The Revisited takes happilly my 20W per channel amp without audible distortion.

The Dutch builder has a Hiraga, doesnt state which one, but Hiraga never published less than 8W S.S.

The Californian man has a T-Amp (10-20W) and states that the bass is the best he got from 871s. Check his site, he has built many nice looking speakers with TB871.

So thinking of 1 or 2 W power handling only is gross error.
 
Bob Brines said:
I did a bit of playing around with the 871 in a 3 liter BR tuned to 80 Hz. I allowed the Xmax to be 1mm. To get the entire excursion curve below 1 mm, the power level has to be set at 0.15 watt. This gives an SPL of ~80 dB/w/m. This is probably OK for computer speakers where you won't have to worry about BSC, and of course, you have two speakers which gives you 83 dB/w/m.
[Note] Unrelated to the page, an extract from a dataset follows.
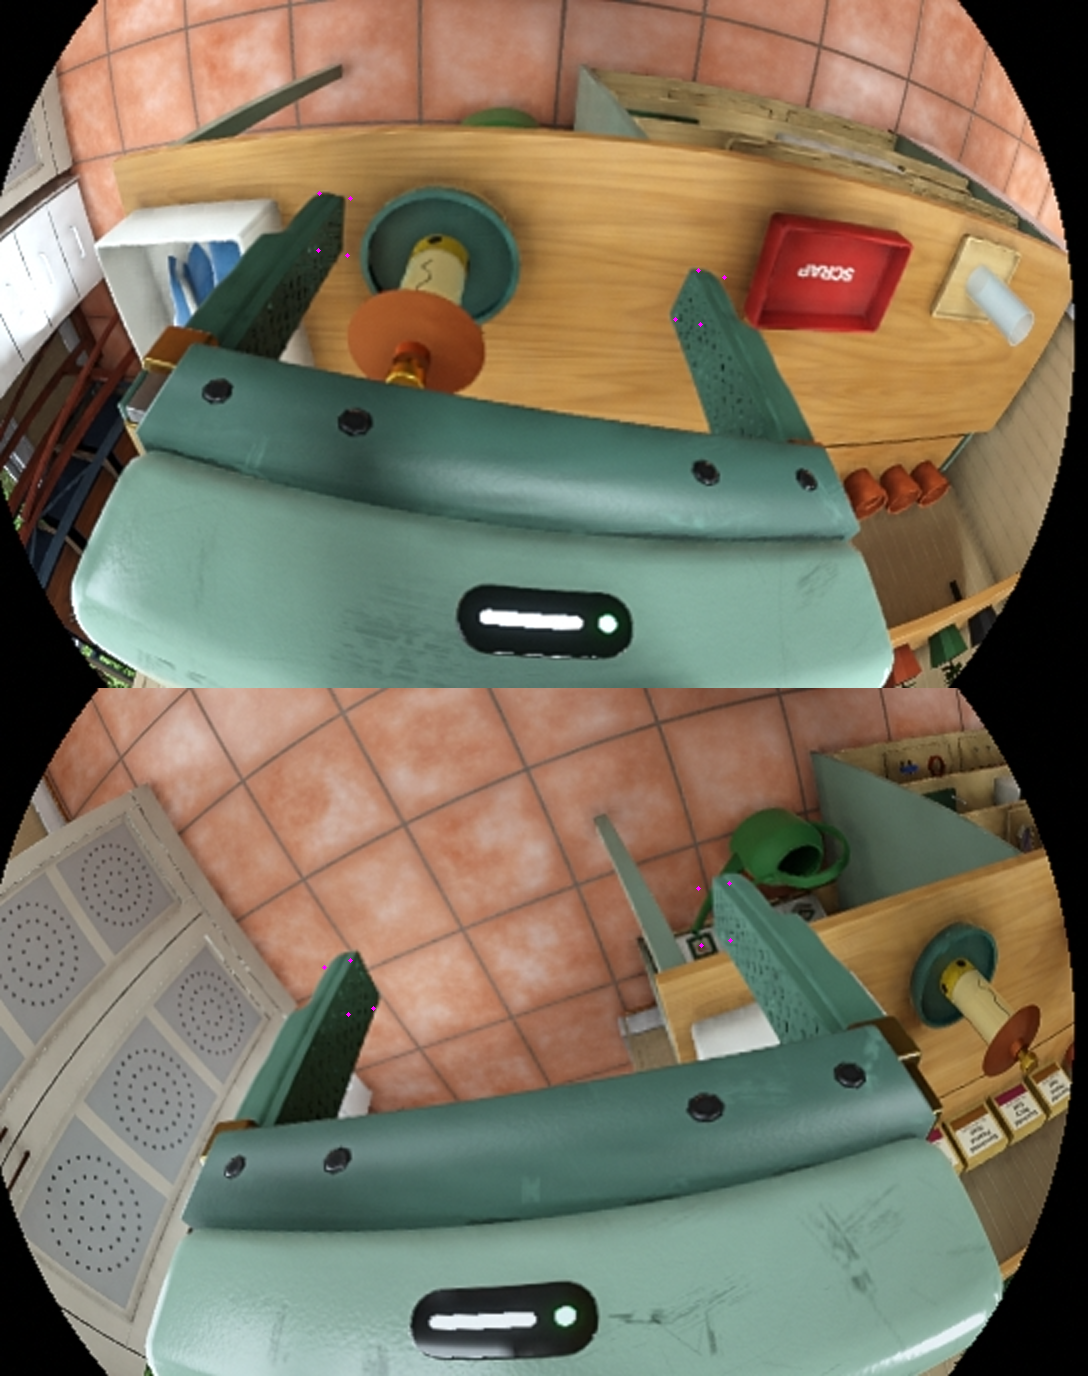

Now, my comment about the excursion below Fb is based on my opinion that this kind of speaker really needs to be high passed to eliminate the bottom end. Doing this, you can run up to 0.9 watt and get nearly 90 dB/w/m out of two 871's

If I were to build computer speakers around the 871, I'd go tune a 3 liter box to 100 Hz and high pass it there. That will give you a 3 dB peak to handle BSC and allow a full 1 watt of power.

Bob

Can't use one driver in a 6liter BR tuned at 61hz, without a highpassfilter I could get 80hz. My cone excursion would get worse with 1mm at 0.6watt(~84dB) and 1.8mm at 2watt(~90dB). If I would put max. power of 12 watt in it I would get 4.6mm excursion(Would that destroy my driver:smash: or just make it sound really terrible???)